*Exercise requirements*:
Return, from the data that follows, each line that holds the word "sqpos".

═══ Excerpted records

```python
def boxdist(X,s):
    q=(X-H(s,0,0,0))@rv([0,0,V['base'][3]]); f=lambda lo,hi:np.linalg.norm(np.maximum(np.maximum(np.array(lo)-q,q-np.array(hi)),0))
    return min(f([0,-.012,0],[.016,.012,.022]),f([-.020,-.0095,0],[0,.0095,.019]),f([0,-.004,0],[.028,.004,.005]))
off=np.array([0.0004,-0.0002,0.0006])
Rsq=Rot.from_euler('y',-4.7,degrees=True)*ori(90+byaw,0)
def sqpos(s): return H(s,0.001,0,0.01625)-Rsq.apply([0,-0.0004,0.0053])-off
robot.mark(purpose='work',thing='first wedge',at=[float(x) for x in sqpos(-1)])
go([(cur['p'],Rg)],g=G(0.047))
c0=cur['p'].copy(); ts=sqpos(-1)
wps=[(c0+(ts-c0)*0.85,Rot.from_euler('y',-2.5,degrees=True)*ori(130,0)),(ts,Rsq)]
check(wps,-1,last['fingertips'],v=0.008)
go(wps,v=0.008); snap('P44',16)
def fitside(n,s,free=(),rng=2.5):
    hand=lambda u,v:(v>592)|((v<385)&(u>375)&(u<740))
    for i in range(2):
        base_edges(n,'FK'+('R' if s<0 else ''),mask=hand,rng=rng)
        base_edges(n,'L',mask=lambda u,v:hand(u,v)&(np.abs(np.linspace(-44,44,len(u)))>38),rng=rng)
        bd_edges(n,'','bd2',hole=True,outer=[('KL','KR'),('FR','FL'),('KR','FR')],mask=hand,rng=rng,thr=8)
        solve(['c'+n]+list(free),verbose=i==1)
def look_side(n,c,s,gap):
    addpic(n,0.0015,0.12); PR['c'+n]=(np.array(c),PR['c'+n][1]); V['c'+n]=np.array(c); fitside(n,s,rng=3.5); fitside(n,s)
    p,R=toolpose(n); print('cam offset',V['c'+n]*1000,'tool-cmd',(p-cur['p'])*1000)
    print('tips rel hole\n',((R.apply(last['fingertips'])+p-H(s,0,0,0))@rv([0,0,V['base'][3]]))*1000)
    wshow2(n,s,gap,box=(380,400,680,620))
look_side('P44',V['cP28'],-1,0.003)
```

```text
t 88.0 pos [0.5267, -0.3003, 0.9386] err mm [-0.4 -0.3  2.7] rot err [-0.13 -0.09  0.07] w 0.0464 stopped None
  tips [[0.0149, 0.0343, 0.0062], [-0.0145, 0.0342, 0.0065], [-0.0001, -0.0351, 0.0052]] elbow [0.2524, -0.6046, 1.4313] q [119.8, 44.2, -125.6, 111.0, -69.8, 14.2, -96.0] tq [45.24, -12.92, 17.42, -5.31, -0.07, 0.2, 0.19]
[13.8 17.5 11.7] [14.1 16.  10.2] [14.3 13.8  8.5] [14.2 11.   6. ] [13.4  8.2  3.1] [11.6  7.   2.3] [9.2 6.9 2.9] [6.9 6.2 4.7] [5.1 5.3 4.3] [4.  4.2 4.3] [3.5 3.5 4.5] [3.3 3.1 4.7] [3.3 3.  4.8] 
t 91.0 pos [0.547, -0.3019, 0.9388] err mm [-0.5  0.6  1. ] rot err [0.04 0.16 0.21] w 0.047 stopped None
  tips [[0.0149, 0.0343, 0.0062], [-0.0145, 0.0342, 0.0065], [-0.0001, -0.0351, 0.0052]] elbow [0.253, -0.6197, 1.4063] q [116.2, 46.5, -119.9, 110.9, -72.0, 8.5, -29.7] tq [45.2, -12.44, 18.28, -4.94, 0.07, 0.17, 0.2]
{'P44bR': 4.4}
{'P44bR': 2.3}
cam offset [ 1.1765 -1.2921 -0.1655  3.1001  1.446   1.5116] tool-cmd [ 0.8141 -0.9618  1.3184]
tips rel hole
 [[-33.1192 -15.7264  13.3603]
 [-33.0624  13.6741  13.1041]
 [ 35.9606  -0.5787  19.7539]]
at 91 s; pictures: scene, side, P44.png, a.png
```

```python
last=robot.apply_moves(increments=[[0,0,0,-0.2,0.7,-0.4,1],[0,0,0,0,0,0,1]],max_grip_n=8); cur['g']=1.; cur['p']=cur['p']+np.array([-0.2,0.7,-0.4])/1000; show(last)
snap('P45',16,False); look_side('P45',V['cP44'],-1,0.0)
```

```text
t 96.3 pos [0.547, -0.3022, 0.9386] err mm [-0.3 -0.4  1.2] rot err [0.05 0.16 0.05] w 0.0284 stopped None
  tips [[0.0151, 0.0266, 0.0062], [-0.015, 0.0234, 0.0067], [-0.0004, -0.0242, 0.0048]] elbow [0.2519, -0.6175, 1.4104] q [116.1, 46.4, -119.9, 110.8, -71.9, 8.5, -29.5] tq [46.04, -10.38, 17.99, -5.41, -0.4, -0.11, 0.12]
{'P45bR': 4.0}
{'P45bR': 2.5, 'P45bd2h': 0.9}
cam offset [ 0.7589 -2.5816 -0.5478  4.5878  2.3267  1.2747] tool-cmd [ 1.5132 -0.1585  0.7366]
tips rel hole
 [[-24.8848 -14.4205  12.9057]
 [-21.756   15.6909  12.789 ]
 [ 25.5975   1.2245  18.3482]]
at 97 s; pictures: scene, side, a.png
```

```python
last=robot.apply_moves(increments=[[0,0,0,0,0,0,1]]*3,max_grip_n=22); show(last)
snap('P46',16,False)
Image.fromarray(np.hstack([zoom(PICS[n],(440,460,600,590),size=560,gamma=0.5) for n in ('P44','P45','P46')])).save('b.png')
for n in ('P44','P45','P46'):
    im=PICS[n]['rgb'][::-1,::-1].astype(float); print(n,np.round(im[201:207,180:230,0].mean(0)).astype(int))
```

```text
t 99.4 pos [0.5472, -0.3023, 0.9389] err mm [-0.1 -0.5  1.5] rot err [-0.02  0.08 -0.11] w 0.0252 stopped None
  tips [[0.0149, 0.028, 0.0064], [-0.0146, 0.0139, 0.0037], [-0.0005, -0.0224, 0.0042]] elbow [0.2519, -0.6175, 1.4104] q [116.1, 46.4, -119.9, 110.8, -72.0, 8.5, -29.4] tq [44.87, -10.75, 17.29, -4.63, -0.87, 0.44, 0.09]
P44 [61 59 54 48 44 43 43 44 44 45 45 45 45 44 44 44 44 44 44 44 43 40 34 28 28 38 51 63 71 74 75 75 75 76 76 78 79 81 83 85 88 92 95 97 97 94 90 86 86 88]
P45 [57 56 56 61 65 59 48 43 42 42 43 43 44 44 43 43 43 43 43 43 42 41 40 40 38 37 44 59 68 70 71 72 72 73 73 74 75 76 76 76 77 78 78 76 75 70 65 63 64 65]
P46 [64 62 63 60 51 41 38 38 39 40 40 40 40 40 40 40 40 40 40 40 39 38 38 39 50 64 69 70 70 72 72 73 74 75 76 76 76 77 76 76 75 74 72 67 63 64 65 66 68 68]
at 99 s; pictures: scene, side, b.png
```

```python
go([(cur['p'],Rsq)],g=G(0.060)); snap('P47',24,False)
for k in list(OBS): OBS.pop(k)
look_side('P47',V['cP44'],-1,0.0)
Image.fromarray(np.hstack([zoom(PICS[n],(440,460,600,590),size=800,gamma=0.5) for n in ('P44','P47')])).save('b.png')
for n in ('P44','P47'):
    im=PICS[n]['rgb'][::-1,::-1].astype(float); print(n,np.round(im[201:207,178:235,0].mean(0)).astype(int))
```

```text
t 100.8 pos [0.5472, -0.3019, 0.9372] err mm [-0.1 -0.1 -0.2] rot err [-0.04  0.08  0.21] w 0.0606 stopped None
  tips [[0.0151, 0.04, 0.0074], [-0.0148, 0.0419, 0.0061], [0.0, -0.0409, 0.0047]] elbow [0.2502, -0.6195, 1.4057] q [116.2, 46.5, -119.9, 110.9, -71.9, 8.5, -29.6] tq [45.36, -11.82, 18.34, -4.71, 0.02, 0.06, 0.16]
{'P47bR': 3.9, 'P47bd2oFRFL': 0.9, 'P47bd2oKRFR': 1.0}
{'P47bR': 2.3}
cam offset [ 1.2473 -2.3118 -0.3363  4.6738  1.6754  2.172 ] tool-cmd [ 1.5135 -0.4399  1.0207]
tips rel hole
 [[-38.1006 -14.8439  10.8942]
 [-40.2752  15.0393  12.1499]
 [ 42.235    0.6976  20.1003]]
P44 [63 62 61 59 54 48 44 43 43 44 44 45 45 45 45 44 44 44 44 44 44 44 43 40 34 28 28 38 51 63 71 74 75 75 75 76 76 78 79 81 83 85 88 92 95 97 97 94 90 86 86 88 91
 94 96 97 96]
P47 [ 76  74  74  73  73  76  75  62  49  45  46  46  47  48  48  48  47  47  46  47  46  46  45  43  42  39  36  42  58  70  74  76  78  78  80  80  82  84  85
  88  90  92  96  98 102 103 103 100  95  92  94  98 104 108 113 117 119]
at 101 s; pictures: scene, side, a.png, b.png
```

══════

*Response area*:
def sqpos(s): return H(s,0.001,0,0.01625)-Rsq.apply([0,-0.0004,0.0053])-off
robot.mark(purpose='work',thing='first wedge',at=[float(x) for x in sqpos(-1)])
c0=cur['p'].copy(); ts=sqpos(-1)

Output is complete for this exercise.